The Meta dispute lands in the middle of that timeline because the cap system is not only about selection odds. It is also about wage compliance and job classification. Employers must pay at least the higher of the prevailing wage or the actual wage for the role. The wage level depends on the SOC code and worksite location, with Level I covering entry roles and Level IV covering the most experienced positions.

USCIS has given closer review to cases with broad job duties, weak degree links, client-site placement issues, and Level I wages. That matters in tech, where job titles can be vague and job descriptions often overlap. An employer that files for a software role should be prepared to show why the position qualifies as a specialty occupation and why the salary fits the duties.

⚠️ Employer Alert: The required government fees remain the employer’s burden for core H-1B costs, including the $215 registration fee, $780 Form I-129 fee, $500 fraud fee, and the $750 or $1,500 ACWIA fee.

H-1B Fee Amount Required
Registration $215 Yes
Form I-129 filing $780 Yes
ACWIA fee $750 to $1,500 Yes
Fraud prevention fee $500 Yes
Premium processing $2,805 No

What happens next depends on selection status.
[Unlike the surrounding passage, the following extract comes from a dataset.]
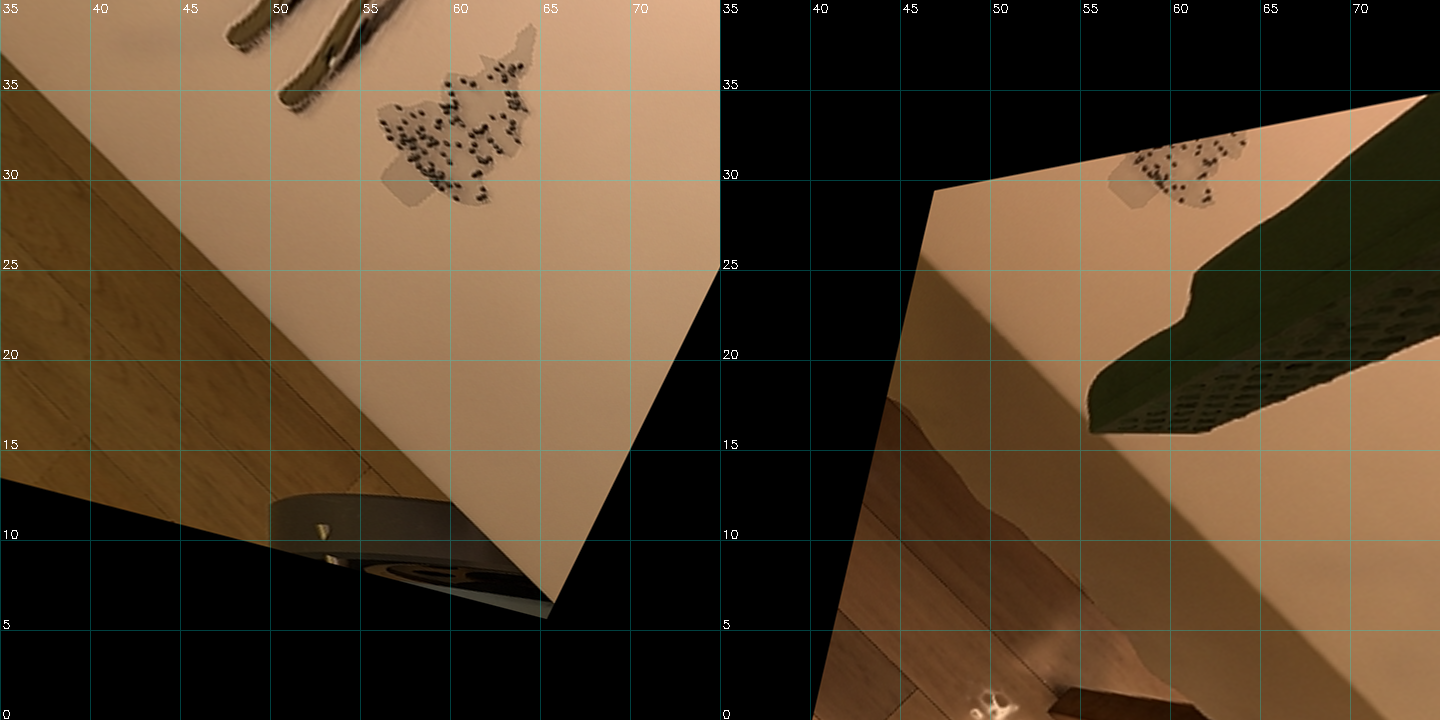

A selected beneficiary can move to the petition stage, which includes the certified Labor Condition Application, Form I-129, supporting evidence for the specialty occupation, and wage documentation. If approved under the cap, the earliest work start date remains October 1, 2026.

A worker who was not selected in the FY 2027 lottery does not have many cap-subject options until the next cycle. USCIS can run additional selections if enough approved petitions do not materialize, but there is no guarantee. Cap-exempt jobs at universities, nonprofit research organizations, and related entities remain available year-round.

Other alternatives depend on the facts of the case. An O-1 may fit workers with sustained national or international acclaim. An L-1 may work for intracompany transferees who spent at least one continuous year abroad with a related entity. Treaty-based categories and employment authorization through another status may also be relevant, but each route has separate rules and evidence standards.

💼 Employee Tip: Check the SOC code, wage level, worksite address, and degree field listed in the petition. A title alone does not show whether the offered role matches H-1B rules.

The broader evidence does not prove a simple link between Meta’s H-1B use and net U.S. job loss. It does show why the company has drawn scrutiny. Labor advocates and past White House statements say large H-1B users can depress pay or shift work offshore. Economic studies often show expansion, mixed labor effects, or no measurable displacement of college-educated native workers.

That tension is likely to remain in the next cycle. Employers planning for FY 2028 should expect the next registration window in March 2027, with selections by late March and cap filings starting April 1, 2027. Petition preparation should begin months earlier, especially where prevailing wage review, degree evaluations, or third-party placement documents are involved.

Employers still in the FY 2027 filing window should confirm the Labor Condition Application matches the offered worksite, salary, and job duties before filing. Employees should review whether the offered pay meets the prevailing wage level for the listed occupation and area, and whether the degree requirement is tied directly to the job. Both sides should keep the USCIS cap notice, filing deadline, and approval timeline in view before the October 1, 2026 start date.